Summary
Google and Blackstone announced a joint venture today to create a new AI cloud company, with Blackstone committing an initial $5 billion. The venture will offer Google Cloud’s Tensor Processing Units (TPUs) as a compute-as-a-service product, giving customers direct access to the custom AI chips that power Google’s own models and services including Gemini.
The new company expects to bring its first 500 megawatts of data center capacity online next year. Google will supply hardware (including TPUs), software, and services, while Blackstone provides the capital and infrastructure investment. Customers will be able to access cloud TPUs both through the new venture and through Google Cloud directly.
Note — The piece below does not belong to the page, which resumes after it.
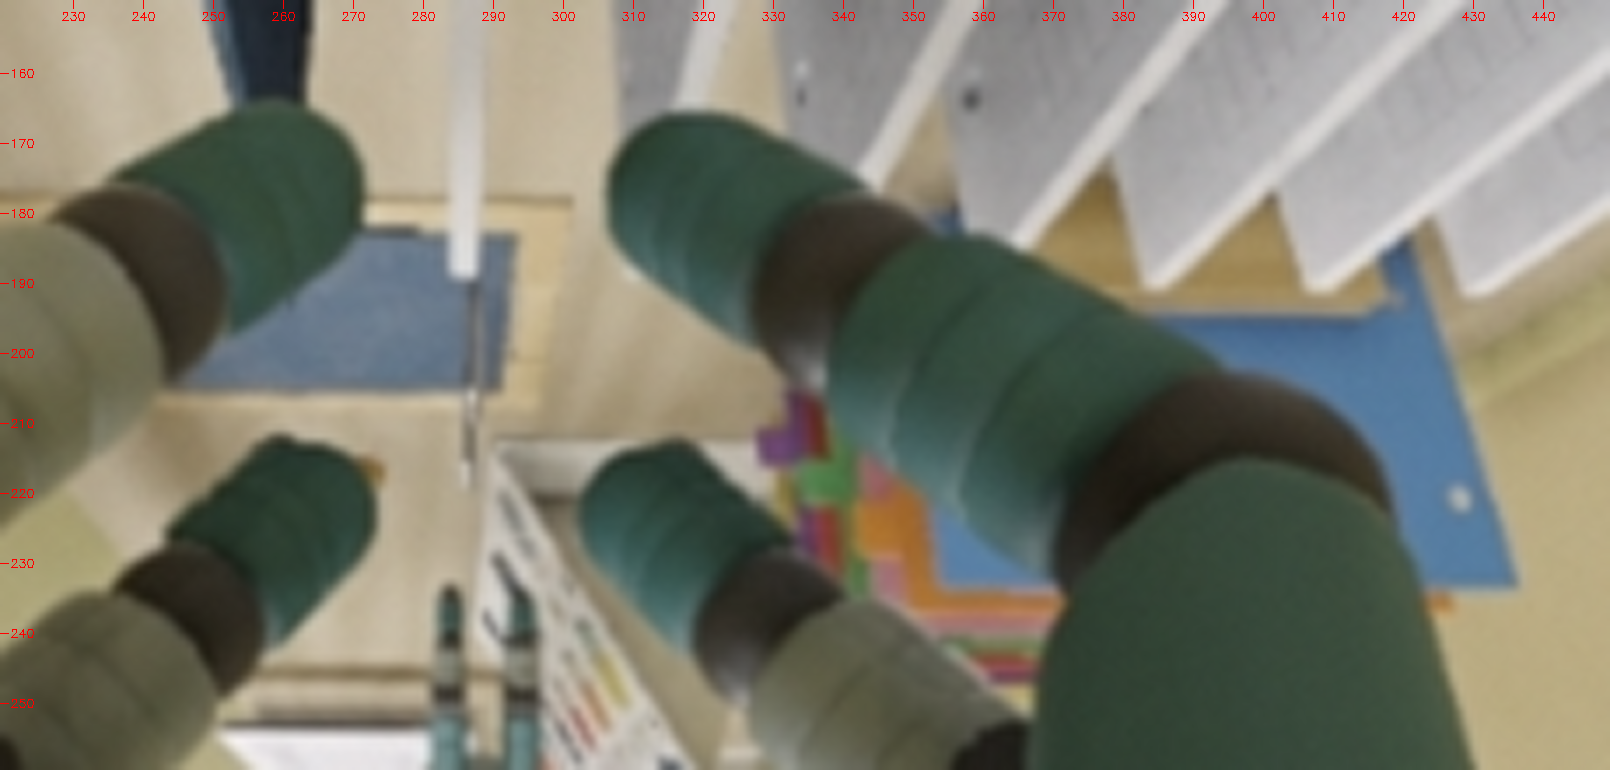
The move has been anticipated by industry observers for years. Google already has major TPU agreements with Anthropic (approximately one million chips) and Meta, but this venture marks the first time Google is systematically commercializing TPU access at scale through a dedicated entity backed by one of the world’s largest alternative asset managers.
Source
Blackstone Official Announcement | PYMNTS Coverage | Wall Street Journal
Commentary
This is a major strategic move on two fronts. First, it’s Google formally entering the AI compute marketplace as a hardware vendor, not just a cloud provider. TPUs have long been Google’s secret weapon — purpose-built silicon that’s more efficient than NVIDIA GPUs for certain AI workloads. Making them broadly available through a dedicated entity changes the competitive dynamics of the AI infrastructure market.
Second, the Blackstone partnership brings serious financial firepower. $5 billion upfront with 500MW of capacity planned signals this isn’t a pilot — it’s a full-scale assault on NVIDIA’s dominance in the AI compute rental market. For AI labs and enterprises that have been locked into NVIDIA’s ecosystem due to lack of alternatives, this creates a credible second option. The question is whether the software ecosystem around TPUs can match CUDA’s maturity — but Google has years of internal production use proving the hardware works at scale.